Collection

Okay yes I’m alive! I realize I haven’t posted in a whole entire week, but I have a slew of posts coming up, so keep your eyes peeled!

Last week today my program officially started, and I moved into a hotel in Central London with 16 other students. Naturally chaos ensued as I unpacked (again) got situated in a new environment and location, and started my course – not leaving much time to sit down and gather my thoughts, much less to write about them.

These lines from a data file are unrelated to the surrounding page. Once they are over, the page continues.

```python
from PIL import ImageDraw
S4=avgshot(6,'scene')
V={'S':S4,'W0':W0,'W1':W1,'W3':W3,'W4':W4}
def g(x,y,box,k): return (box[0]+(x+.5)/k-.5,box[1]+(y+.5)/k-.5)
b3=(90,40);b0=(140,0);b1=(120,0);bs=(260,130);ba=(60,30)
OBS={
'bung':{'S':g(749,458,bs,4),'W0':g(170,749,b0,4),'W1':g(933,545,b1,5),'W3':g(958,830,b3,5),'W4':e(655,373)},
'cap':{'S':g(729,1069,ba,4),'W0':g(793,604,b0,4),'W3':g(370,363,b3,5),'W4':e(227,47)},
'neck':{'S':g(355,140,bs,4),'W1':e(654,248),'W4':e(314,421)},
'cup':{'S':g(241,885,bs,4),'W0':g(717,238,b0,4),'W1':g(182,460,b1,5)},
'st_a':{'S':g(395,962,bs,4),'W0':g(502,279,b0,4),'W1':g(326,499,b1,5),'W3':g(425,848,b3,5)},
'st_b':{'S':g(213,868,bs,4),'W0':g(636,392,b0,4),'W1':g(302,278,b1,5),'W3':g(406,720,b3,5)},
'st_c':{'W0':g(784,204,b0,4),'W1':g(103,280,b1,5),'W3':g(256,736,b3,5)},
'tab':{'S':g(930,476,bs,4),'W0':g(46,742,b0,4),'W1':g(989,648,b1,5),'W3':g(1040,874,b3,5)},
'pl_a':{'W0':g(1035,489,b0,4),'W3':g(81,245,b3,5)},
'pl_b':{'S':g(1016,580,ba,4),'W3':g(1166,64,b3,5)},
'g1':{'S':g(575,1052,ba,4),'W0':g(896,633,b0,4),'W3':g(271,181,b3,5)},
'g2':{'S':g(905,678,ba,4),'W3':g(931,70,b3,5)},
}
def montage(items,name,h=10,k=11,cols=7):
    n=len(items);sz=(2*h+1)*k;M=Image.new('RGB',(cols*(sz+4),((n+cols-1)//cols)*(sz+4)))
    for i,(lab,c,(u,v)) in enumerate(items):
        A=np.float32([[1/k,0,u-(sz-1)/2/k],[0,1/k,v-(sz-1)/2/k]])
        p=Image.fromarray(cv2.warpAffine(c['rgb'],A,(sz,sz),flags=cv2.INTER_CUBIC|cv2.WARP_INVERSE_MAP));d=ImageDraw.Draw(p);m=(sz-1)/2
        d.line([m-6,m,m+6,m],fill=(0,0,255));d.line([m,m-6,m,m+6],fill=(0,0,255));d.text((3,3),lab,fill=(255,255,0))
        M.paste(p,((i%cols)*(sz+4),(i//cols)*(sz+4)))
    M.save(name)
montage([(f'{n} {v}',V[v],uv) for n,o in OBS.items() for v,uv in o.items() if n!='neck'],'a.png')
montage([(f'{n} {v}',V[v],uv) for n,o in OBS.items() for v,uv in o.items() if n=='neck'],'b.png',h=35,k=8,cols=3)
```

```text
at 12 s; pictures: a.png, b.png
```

I was watching a video by a motivational speaker the other day, and I thought I would share some of the advice he had. So often, he said, when someone asks us what we did on a vacation or a time abroad, our minds go blank and we just say the generic, ‘Oh well we saw the sights, we ate excellent food, went to this, went to that, saw friends and family, sunbathed, etc.’ All those experiences for YOU must have been wonderful and vibrant and impactful. But when we try to express our memories to others, it often comes across as cold and aloof – when really it’s the result of not ‘editing our experiences.’

We tend to let time run together. Even if someone asks me on Monday what I did during the weekend, I have a hard time pulling a specific action to the forefront of my mind. I am left with an overall fuzzy feeling of warmth and happiness and contentment, or sometimes conversely of dissatisfaction. But if we do it right, we can segment our activities in our mind into clear, memorable moments in time, so that when reminded of them, we can pick from the bunch and talk about them in detail and with eloquence.

So, why does this matter? As I sit down a week after experiencing some of these excursions, I find myself searching my thoughts and grasping for words to describe what I did. So this is a lesson for me to 1) not let myself get overwhelmed with the onslaught of memories and 2) try to take them one moment at a time so I can try to encode them in my mind.